Four years later, he’s found one. The Charleston 18-year-old and three friends started to make T-shirts and socks with the designs under the monicker ByteCode Designs, pitching their wares as “fashion for the digital native.”

“People who have grown up with technology in the palm of their hand. People who see these pixel patterns, and they’re like, ‘Whoa. I don’t know what’s going on, but I like that,’” Heidenreich said.

To be sure, the patterns of ByteCode’s shirts aren’t as complex. The concept behind them is fairly simple, Heidenreich said: Give each pixel a set of numbers, run them through a few formulas and pair the numbers they produce with colors.

The results, though, are somewhat unexpected, with patterns that look like glitched-out computer screens and color schemes that belong in a dance club.

“When you start implementing trigonometry, that’s when things can get really crazy,” Heidenreich said. “Let’s say you have the equation for a circle. You would think if you put it in this program, it would draw a circle, but it doesn’t. It loops through the colors in a circular pattern, so it ends up creating not a circle. It’s kind of mind-blowing.”

“None of us understand the process,” added Mackenzie Pelletier, 17, of Charleston, who’s helping market the shirts.

And in a way, that’s the point.

The idea is to make programming fashionable, said Zachary Speaks, 18, of Charleston — to create something cool out of a concept like computer code, something that shapes much of modern life, even if it’s not widely understood outside the tech community.

In a way, it’s a play on computers and smartphones themselves — that they’re enormously complicated but still have an immediate appeal. Users don’t have to know how software works to know they like it.

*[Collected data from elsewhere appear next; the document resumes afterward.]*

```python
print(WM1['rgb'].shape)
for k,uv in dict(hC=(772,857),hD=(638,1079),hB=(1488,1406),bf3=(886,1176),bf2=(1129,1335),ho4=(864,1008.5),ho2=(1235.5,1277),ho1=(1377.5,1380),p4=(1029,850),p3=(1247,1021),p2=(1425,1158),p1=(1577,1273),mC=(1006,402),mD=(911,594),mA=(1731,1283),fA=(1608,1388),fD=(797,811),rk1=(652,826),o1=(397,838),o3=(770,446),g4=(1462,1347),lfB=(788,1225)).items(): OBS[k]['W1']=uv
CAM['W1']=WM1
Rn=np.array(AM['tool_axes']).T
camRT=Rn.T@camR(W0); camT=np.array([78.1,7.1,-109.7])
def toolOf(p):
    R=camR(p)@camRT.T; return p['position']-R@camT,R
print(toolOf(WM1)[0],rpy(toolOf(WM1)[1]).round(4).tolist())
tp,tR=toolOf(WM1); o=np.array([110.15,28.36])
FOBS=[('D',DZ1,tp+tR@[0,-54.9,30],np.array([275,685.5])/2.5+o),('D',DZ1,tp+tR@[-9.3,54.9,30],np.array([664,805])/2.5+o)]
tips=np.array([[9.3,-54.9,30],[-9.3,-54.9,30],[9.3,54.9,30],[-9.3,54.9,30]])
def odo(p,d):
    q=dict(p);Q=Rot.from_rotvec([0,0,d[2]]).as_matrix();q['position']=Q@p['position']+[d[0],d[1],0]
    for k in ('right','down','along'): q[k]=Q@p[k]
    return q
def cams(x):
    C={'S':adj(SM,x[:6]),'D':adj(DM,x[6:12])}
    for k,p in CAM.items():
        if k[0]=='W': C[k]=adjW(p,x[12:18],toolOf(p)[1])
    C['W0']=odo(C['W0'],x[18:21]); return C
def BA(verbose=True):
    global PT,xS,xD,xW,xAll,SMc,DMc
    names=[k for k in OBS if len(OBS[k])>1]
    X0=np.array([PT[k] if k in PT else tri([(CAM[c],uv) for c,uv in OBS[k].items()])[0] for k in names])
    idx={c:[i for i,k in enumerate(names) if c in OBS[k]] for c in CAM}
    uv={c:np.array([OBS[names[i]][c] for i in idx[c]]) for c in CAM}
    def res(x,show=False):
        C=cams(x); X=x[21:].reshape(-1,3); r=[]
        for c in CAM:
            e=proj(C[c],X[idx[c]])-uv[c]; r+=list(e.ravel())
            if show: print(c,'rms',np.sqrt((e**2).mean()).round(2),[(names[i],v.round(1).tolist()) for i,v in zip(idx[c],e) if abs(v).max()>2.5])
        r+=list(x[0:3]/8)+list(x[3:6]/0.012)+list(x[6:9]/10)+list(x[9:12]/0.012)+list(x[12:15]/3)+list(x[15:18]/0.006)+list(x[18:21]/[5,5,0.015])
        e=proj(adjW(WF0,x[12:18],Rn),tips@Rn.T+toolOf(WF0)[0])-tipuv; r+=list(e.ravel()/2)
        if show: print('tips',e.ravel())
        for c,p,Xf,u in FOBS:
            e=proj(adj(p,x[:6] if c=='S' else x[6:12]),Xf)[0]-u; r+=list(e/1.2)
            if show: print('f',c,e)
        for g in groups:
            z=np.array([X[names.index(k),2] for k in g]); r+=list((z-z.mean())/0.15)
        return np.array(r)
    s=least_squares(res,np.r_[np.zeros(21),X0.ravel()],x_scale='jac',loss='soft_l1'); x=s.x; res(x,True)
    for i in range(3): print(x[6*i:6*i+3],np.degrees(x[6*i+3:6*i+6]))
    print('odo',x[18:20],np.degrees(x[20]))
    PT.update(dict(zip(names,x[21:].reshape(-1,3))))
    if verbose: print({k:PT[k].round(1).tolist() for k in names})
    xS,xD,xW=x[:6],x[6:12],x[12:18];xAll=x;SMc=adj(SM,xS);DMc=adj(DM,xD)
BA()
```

The quartet, which is rounded out by Noah Evans, 18, of Charleston, hasn’t sold many shirts yet, about 15 so far. But as they head off to college this fall they’re hoping that their spreading networks will gin up business at their new schools, from Georgia to Pennsylvania.

They hope their marketing efforts will help, too. On top of traditional efforts of pitching strangers on Twitter and in Marion Square, they’ve structured ByteCode’s website as a video game of sorts.

Tag the company in a tweet, and the store gains an experience point. Leave a review and it gets five. Buy a shirt and it goes up 20. As the site gains points, more products and patterns come out.

That’s the point, too, Speaks said, to reference a concept immediately familiar to digital natives who grew up playing video games.

“It’s who we want to be as a company and a clothing brand,” Speaks said. “Part of that is an homage to our childhood.”